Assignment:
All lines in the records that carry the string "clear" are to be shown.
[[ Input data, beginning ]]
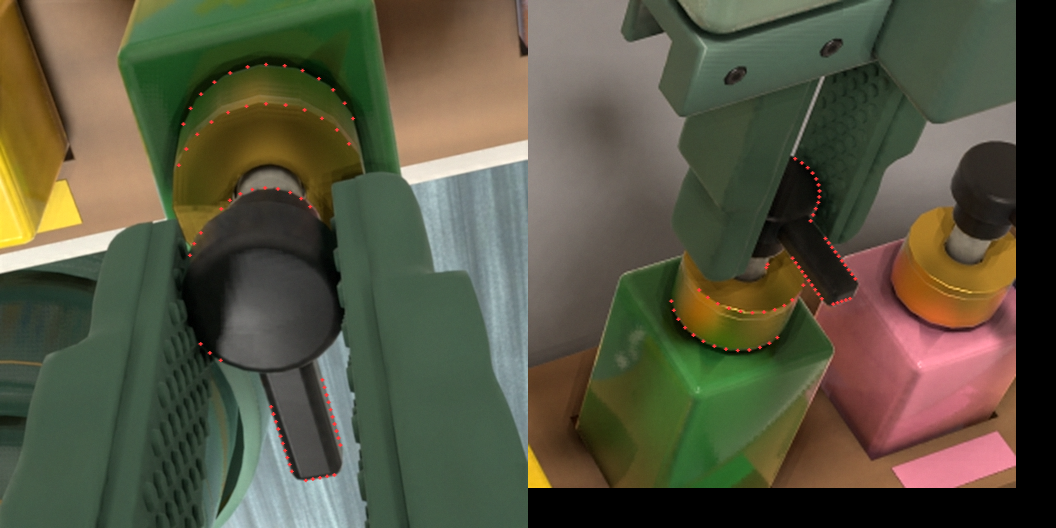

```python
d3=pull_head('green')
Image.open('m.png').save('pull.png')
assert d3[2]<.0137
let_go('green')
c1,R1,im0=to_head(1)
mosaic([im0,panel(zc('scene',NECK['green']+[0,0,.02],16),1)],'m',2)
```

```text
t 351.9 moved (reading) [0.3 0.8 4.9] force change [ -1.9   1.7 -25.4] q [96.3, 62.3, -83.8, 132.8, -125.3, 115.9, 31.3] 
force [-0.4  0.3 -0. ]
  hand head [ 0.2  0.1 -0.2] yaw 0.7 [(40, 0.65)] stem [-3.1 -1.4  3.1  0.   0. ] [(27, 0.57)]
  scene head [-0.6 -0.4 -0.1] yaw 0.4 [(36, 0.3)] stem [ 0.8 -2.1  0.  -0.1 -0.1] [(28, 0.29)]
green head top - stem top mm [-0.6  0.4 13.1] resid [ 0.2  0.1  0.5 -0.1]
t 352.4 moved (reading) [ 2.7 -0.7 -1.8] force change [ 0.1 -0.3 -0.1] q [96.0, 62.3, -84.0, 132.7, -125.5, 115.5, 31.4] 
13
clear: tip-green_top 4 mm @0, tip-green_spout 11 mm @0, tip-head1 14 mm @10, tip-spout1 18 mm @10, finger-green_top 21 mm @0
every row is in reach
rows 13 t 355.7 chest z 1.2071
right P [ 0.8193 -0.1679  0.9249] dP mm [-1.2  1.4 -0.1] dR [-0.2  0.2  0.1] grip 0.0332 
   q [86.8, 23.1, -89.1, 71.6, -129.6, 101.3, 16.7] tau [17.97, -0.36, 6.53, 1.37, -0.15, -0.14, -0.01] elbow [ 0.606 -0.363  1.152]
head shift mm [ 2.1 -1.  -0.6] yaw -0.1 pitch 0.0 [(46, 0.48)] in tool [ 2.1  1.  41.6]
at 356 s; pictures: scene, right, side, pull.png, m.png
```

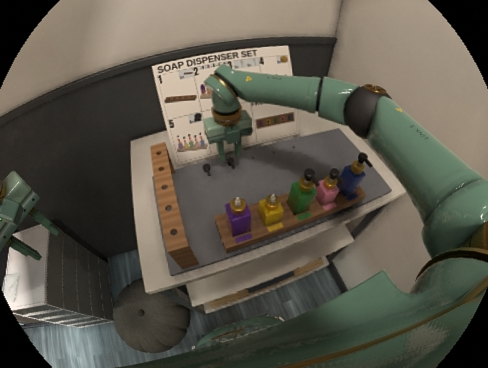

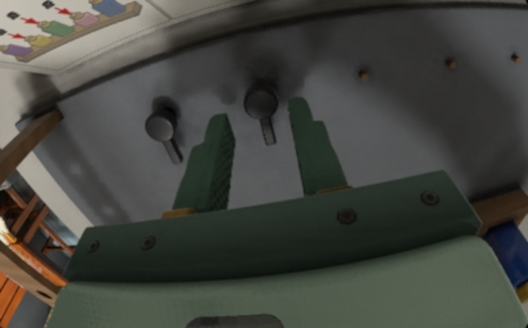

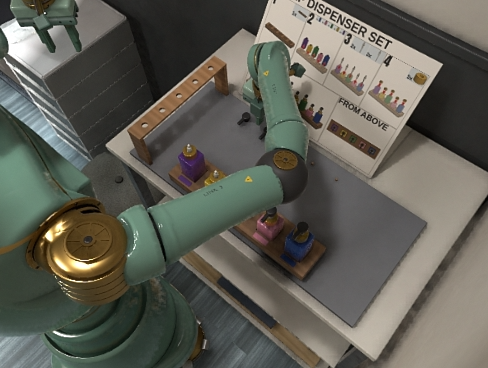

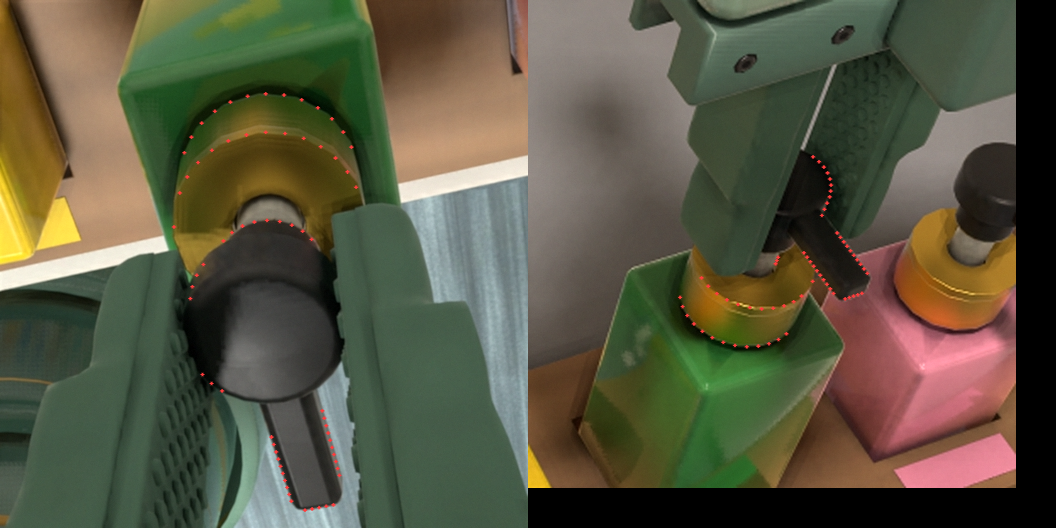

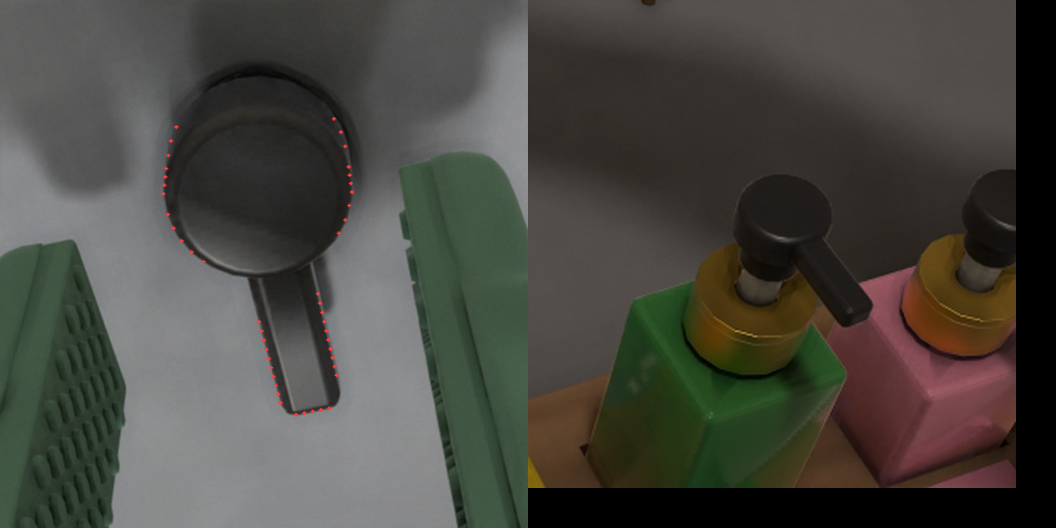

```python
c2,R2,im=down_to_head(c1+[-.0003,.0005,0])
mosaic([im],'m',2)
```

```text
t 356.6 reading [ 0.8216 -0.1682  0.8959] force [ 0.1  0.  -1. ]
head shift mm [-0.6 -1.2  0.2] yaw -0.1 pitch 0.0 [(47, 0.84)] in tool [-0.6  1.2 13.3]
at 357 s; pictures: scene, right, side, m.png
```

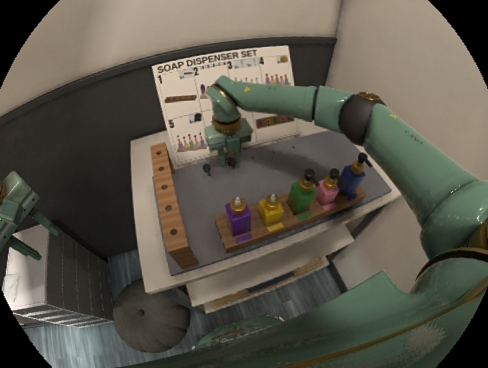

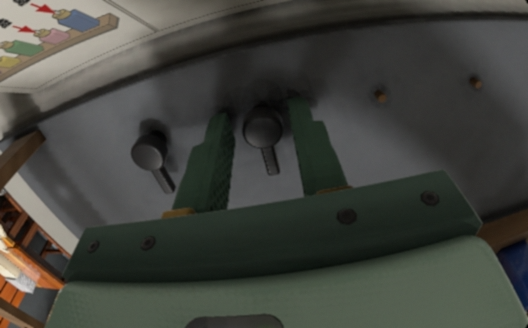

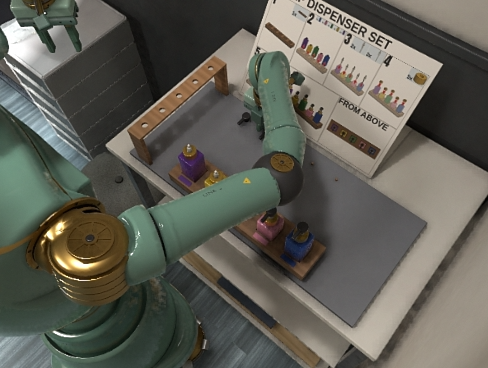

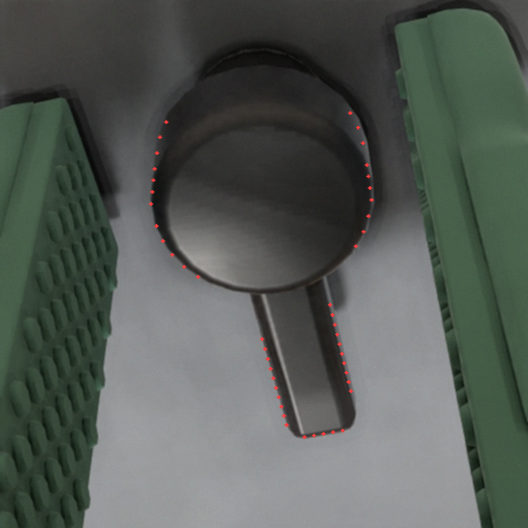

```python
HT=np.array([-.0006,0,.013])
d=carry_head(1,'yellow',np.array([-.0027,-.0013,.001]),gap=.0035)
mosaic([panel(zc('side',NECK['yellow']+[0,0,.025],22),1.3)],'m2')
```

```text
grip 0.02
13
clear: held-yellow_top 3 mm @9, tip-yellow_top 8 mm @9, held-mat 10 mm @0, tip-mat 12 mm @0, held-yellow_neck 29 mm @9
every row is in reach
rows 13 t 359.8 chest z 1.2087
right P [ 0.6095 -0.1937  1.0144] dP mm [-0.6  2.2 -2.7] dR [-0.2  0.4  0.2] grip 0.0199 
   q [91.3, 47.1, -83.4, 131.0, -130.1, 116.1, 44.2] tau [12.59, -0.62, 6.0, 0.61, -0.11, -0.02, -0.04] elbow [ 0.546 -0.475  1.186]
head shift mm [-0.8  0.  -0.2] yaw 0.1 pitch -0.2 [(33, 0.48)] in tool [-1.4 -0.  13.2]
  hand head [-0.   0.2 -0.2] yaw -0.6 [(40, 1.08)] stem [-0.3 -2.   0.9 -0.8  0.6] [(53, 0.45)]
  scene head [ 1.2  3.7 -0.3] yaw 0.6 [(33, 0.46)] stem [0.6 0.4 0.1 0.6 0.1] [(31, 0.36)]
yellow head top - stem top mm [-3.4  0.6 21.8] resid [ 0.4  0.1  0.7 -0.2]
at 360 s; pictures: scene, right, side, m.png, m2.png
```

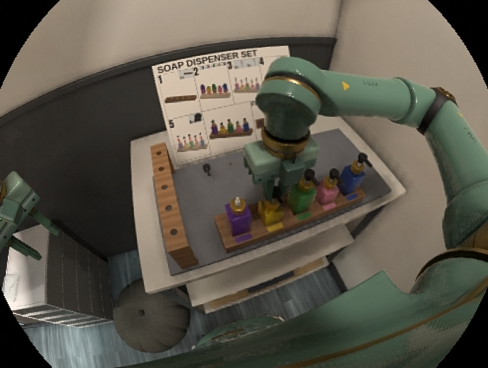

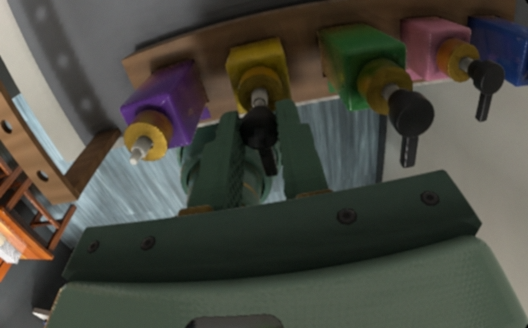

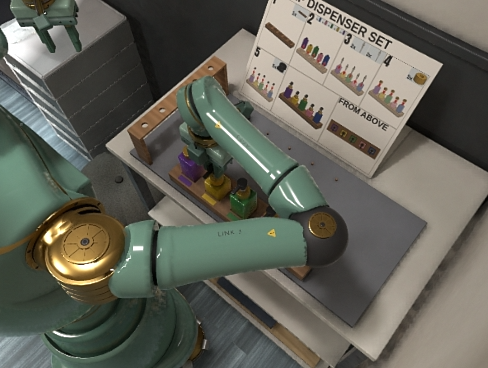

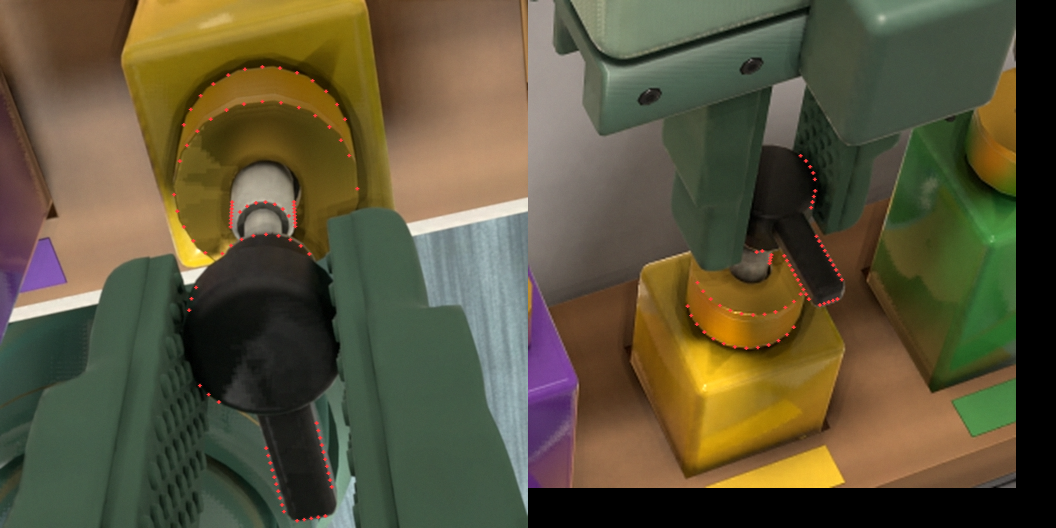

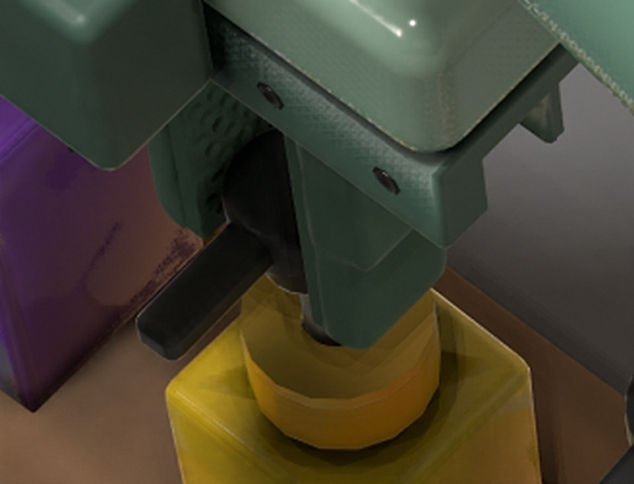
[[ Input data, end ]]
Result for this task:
clear: tip-green_top 4 mm @0, tip-green_spout 11 mm @0, tip-head1 14 mm @10, tip-spout1 18 mm @10, finger-green_top 21 mm @0
clear: held-yellow_top 3 mm @9, tip-yellow_top 8 mm @9, held-mat 10 mm @0, tip-mat 12 mm @0, held-yellow_neck 29 mm @9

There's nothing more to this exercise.